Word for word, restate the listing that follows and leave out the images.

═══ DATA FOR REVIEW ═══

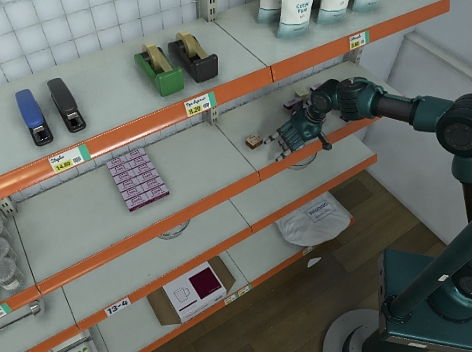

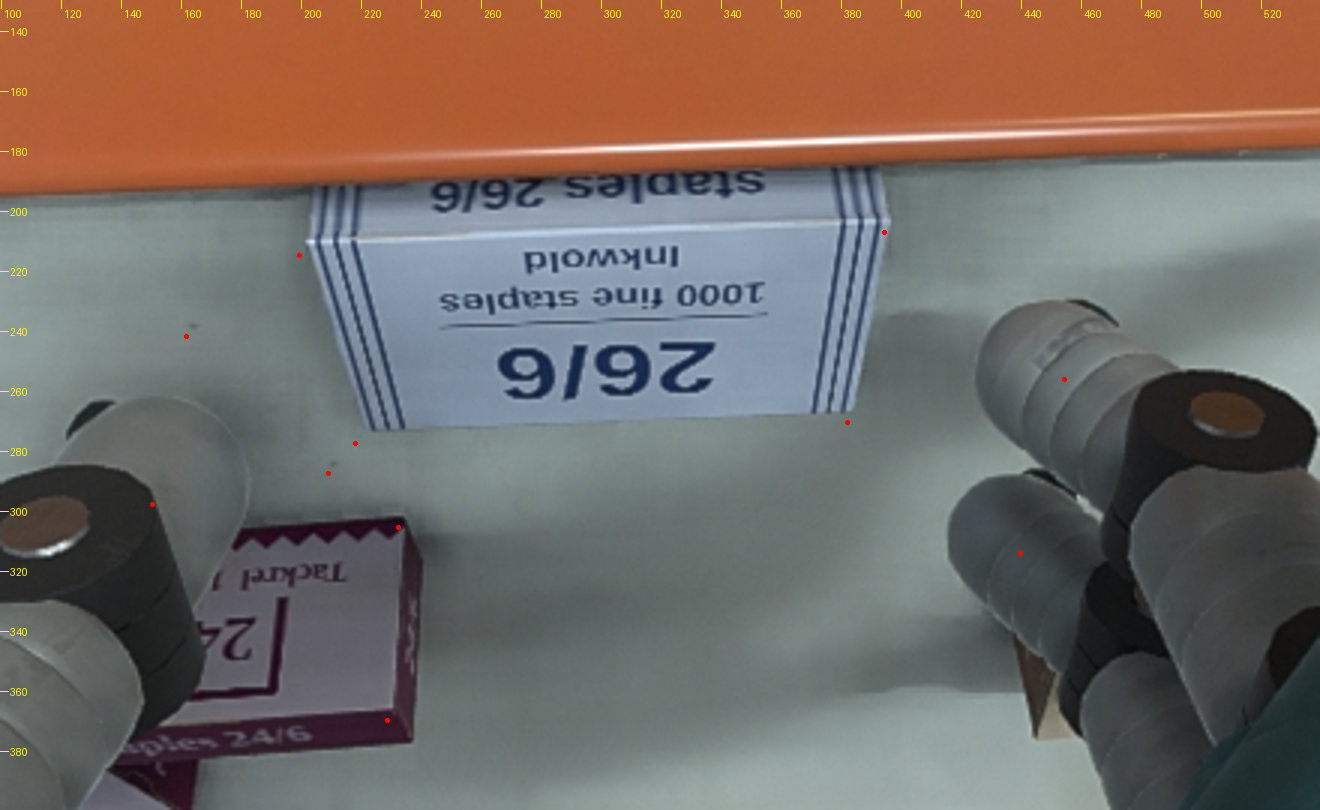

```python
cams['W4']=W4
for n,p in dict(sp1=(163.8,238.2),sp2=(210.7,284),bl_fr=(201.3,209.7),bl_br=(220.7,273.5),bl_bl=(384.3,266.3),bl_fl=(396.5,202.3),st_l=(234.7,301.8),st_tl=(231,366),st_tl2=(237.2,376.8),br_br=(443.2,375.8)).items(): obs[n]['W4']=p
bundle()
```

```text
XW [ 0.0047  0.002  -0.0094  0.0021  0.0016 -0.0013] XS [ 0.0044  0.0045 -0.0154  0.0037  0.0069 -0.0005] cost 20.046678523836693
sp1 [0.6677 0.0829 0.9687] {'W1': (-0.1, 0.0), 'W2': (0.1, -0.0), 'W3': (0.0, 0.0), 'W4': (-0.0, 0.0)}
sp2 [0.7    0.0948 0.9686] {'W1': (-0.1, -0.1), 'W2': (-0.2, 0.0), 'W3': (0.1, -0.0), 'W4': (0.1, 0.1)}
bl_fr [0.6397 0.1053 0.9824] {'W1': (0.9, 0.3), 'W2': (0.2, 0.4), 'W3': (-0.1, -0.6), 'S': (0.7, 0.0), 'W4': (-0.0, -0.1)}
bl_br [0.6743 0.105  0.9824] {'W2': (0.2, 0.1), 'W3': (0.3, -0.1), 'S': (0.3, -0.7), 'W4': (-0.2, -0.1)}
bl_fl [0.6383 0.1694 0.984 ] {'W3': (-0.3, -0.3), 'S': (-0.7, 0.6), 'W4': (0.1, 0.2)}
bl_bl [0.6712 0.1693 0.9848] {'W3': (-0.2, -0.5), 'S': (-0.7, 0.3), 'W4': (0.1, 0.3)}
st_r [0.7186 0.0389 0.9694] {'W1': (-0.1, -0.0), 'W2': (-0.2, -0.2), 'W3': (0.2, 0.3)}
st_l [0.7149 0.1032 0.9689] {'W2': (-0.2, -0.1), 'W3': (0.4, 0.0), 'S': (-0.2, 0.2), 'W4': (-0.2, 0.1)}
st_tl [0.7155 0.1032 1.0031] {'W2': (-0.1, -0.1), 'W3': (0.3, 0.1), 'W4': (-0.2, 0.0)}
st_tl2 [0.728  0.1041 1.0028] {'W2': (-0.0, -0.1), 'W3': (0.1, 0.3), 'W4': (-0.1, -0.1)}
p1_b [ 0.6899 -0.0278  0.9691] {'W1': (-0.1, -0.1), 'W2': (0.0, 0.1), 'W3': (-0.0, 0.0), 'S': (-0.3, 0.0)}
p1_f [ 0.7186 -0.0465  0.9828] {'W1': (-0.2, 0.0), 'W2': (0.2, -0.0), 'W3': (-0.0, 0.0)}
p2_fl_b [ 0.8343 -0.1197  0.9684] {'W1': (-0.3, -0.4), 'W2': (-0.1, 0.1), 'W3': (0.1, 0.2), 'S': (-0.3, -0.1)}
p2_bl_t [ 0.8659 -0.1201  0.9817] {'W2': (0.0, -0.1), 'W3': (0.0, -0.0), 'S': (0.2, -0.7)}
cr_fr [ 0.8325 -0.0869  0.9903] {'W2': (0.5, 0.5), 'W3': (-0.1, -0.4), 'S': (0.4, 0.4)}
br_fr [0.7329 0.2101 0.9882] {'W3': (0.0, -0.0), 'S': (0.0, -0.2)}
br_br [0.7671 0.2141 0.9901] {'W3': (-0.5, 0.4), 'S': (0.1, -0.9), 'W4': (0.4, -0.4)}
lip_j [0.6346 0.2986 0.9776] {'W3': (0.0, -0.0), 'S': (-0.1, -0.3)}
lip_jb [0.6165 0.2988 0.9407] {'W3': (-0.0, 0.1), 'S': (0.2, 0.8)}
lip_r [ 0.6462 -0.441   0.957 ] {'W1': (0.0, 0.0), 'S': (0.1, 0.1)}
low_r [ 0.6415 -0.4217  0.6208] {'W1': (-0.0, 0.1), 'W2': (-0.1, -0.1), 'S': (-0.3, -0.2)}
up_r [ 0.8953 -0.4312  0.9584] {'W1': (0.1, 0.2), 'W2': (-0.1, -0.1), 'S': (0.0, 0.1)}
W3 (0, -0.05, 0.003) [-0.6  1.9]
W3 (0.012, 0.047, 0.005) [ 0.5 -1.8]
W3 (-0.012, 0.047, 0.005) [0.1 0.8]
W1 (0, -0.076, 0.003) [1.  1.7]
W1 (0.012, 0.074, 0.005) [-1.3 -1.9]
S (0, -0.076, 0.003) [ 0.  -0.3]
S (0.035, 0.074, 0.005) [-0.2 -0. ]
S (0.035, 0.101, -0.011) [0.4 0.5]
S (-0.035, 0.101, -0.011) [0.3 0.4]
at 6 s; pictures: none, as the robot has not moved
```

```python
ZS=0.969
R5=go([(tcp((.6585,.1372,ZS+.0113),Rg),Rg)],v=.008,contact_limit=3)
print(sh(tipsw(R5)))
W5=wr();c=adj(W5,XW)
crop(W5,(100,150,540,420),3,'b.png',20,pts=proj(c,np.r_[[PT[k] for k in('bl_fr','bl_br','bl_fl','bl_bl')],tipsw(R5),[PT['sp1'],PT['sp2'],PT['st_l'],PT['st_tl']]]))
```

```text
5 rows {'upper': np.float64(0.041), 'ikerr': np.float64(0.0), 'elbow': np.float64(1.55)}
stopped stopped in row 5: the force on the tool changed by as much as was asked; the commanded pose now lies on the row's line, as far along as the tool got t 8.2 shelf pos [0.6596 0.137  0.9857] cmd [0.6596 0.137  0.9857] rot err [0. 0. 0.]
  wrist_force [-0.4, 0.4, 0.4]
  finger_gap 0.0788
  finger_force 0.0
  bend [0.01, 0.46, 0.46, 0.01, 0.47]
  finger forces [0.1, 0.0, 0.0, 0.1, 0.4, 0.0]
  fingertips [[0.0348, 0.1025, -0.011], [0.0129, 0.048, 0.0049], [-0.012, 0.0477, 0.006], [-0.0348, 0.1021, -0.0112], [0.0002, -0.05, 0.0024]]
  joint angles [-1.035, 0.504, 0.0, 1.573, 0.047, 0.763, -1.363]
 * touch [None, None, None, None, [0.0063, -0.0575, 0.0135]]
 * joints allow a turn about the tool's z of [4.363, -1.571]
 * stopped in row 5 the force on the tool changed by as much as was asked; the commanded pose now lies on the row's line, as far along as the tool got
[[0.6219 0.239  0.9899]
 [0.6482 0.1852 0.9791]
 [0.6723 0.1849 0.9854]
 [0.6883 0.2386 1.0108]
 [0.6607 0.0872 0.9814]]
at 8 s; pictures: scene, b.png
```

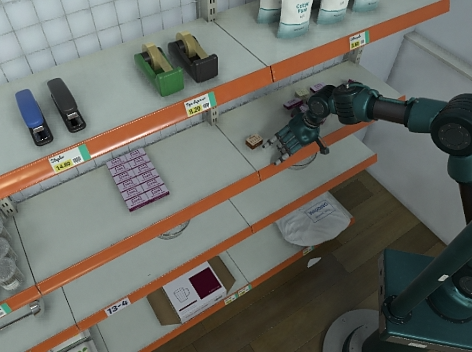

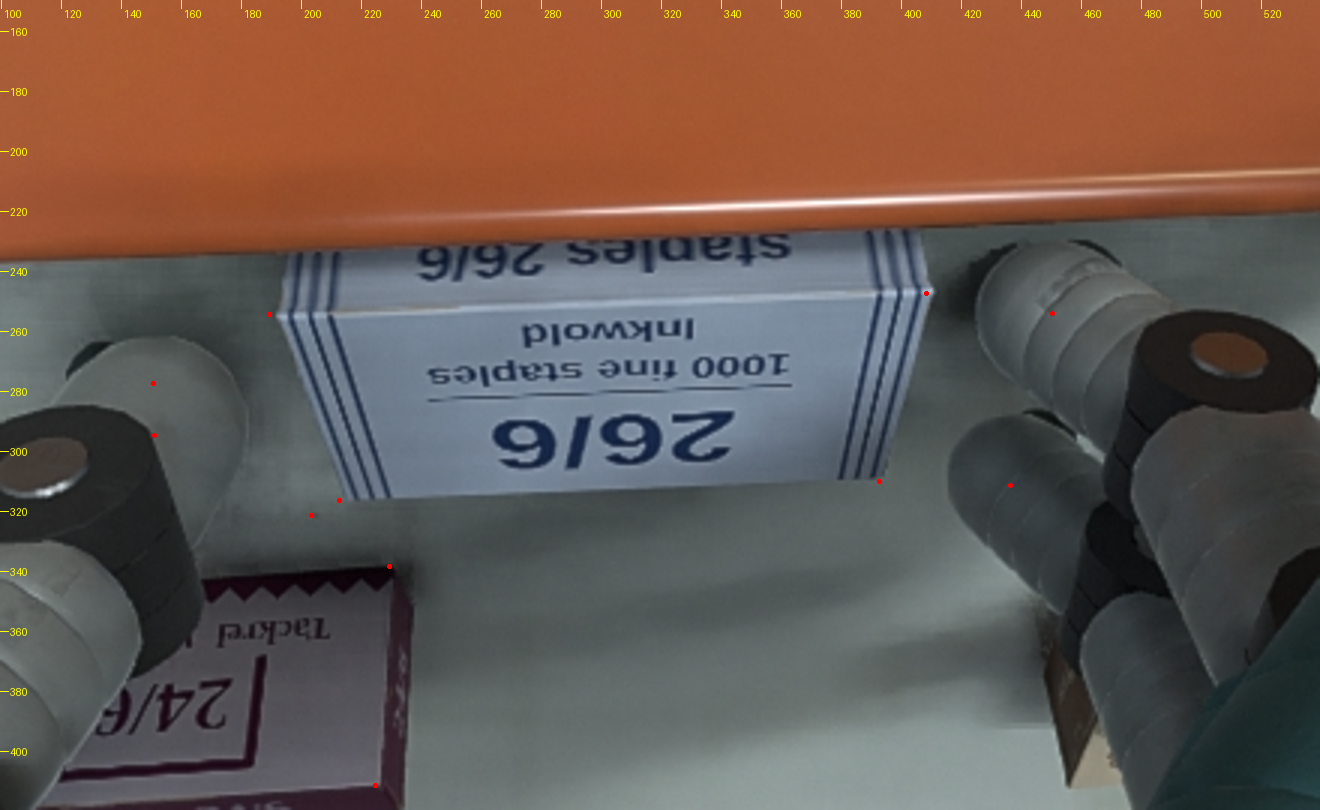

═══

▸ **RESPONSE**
```python
cams['W4']=W4
for n,p in dict(sp1=(163.8,238.2),sp2=(210.7,284),bl_fr=(201.3,209.7),bl_br=(220.7,273.5),bl_bl=(384.3,266.3),bl_fl=(396.5,202.3),st_l=(234.7,301.8),st_tl=(231,366),st_tl2=(237.2,376.8),br_br=(443.2,375.8)).items(): obs[n]['W4']=p
bundle()
```

```text
XW [ 0.0047  0.002  -0.0094  0.0021  0.0016 -0.0013] XS [ 0.0044  0.0045 -0.0154  0.0037  0.0069 -0.0005] cost 20.046678523836693
sp1 [0.6677 0.0829 0.9687] {'W1': (-0.1, 0.0), 'W2': (0.1, -0.0), 'W3': (0.0, 0.0), 'W4': (-0.0, 0.0)}
sp2 [0.7    0.0948 0.9686] {'W1': (-0.1, -0.1), 'W2': (-0.2, 0.0), 'W3': (0.1, -0.0), 'W4': (0.1, 0.1)}
bl_fr [0.6397 0.1053 0.9824] {'W1': (0.9, 0.3), 'W2': (0.2, 0.4), 'W3': (-0.1, -0.6), 'S': (0.7, 0.0), 'W4': (-0.0, -0.1)}
bl_br [0.6743 0.105  0.9824] {'W2': (0.2, 0.1), 'W3': (0.3, -0.1), 'S': (0.3, -0.7), 'W4': (-0.2, -0.1)}
bl_fl [0.6383 0.1694 0.984 ] {'W3': (-0.3, -0.3), 'S': (-0.7, 0.6), 'W4': (0.1, 0.2)}
bl_bl [0.6712 0.1693 0.9848] {'W3': (-0.2, -0.5), 'S': (-0.7, 0.3), 'W4': (0.1, 0.3)}
st_r [0.7186 0.0389 0.9694] {'W1': (-0.1, -0.0), 'W2': (-0.2, -0.2), 'W3': (0.2, 0.3)}
st_l [0.7149 0.1032 0.9689] {'W2': (-0.2, -0.1), 'W3': (0.4, 0.0), 'S': (-0.2, 0.2), 'W4': (-0.2, 0.1)}
st_tl [0.7155 0.1032 1.0031] {'W2': (-0.1, -0.1), 'W3': (0.3, 0.1), 'W4': (-0.2, 0.0)}
st_tl2 [0.728  0.1041 1.0028] {'W2': (-0.0, -0.1), 'W3': (0.1, 0.3), 'W4': (-0.1, -0.1)}
p1_b [ 0.6899 -0.0278  0.9691] {'W1': (-0.1, -0.1), 'W2': (0.0, 0.1), 'W3': (-0.0, 0.0), 'S': (-0.3, 0.0)}
p1_f [ 0.7186 -0.0465  0.9828] {'W1': (-0.2, 0.0), 'W2': (0.2, -0.0), 'W3': (-0.0, 0.0)}
p2_fl_b [ 0.8343 -0.1197  0.9684] {'W1': (-0.3, -0.4), 'W2': (-0.1, 0.1), 'W3': (0.1, 0.2), 'S': (-0.3, -0.1)}
p2_bl_t [ 0.8659 -0.1201  0.9817] {'W2': (0.0, -0.1), 'W3': (0.0, -0.0), 'S': (0.2, -0.7)}
cr_fr [ 0.8325 -0.0869  0.9903] {'W2': (0.5, 0.5), 'W3': (-0.1, -0.4), 'S': (0.4, 0.4)}
br_fr [0.7329 0.2101 0.9882] {'W3': (0.0, -0.0), 'S': (0.0, -0.2)}
br_br [0.7671 0.2141 0.9901] {'W3': (-0.5, 0.4), 'S': (0.1, -0.9), 'W4': (0.4, -0.4)}
lip_j [0.6346 0.2986 0.9776] {'W3': (0.0, -0.0), 'S': (-0.1, -0.3)}
lip_jb [0.6165 0.2988 0.9407] {'W3': (-0.0, 0.1), 'S': (0.2, 0.8)}
lip_r [ 0.6462 -0.441   0.957 ] {'W1': (0.0, 0.0), 'S': (0.1, 0.1)}
low_r [ 0.6415 -0.4217  0.6208] {'W1': (-0.0, 0.1), 'W2': (-0.1, -0.1), 'S': (-0.3, -0.2)}
up_r [ 0.8953 -0.4312  0.9584] {'W1': (0.1, 0.2), 'W2': (-0.1, -0.1), 'S': (0.0, 0.1)}
W3 (0, -0.05, 0.003) [-0.6  1.9]
W3 (0.012, 0.047, 0.005) [ 0.5 -1.8]
W3 (-0.012, 0.047, 0.005) [0.1 0.8]
W1 (0, -0.076, 0.003) [1.  1.7]
W1 (0.012, 0.074, 0.005) [-1.3 -1.9]
S (0, -0.076, 0.003) [ 0.  -0.3]
S (0.035, 0.074, 0.005) [-0.2 -0. ]
S (0.035, 0.101, -0.011) [0.4 0.5]
S (-0.035, 0.101, -0.011) [0.3 0.4]
at 6 s; pictures: none, as the robot has not moved
```

```python
ZS=0.969
R5=go([(tcp((.6585,.1372,ZS+.0113),Rg),Rg)],v=.008,contact_limit=3)
print(sh(tipsw(R5)))
W5=wr();c=adj(W5,XW)
crop(W5,(100,150,540,420),3,'b.png',20,pts=proj(c,np.r_[[PT[k] for k in('bl_fr','bl_br','bl_fl','bl_bl')],tipsw(R5),[PT['sp1'],PT['sp2'],PT['st_l'],PT['st_tl']]]))
```

```text
5 rows {'upper': np.float64(0.041), 'ikerr': np.float64(0.0), 'elbow': np.float64(1.55)}
stopped stopped in row 5: the force on the tool changed by as much as was asked; the commanded pose now lies on the row's line, as far along as the tool got t 8.2 shelf pos [0.6596 0.137  0.9857] cmd [0.6596 0.137  0.9857] rot err [0. 0. 0.]
  wrist_force [-0.4, 0.4, 0.4]
  finger_gap 0.0788
  finger_force 0.0
  bend [0.01, 0.46, 0.46, 0.01, 0.47]
  finger forces [0.1, 0.0, 0.0, 0.1, 0.4, 0.0]
  fingertips [[0.0348, 0.1025, -0.011], [0.0129, 0.048, 0.0049], [-0.012, 0.0477, 0.006], [-0.0348, 0.1021, -0.0112], [0.0002, -0.05, 0.0024]]
  joint angles [-1.035, 0.504, 0.0, 1.573, 0.047, 0.763, -1.363]
 * touch [None, None, None, None, [0.0063, -0.0575, 0.0135]]
 * joints allow a turn about the tool's z of [4.363, -1.571]
 * stopped in row 5 the force on the tool changed by as much as was asked; the commanded pose now lies on the row's line, as far along as the tool got
[[0.6219 0.239  0.9899]
 [0.6482 0.1852 0.9791]
 [0.6723 0.1849 0.9854]
 [0.6883 0.2386 1.0108]
 [0.6607 0.0872 0.9814]]
at 8 s; pictures: scene, b.png
```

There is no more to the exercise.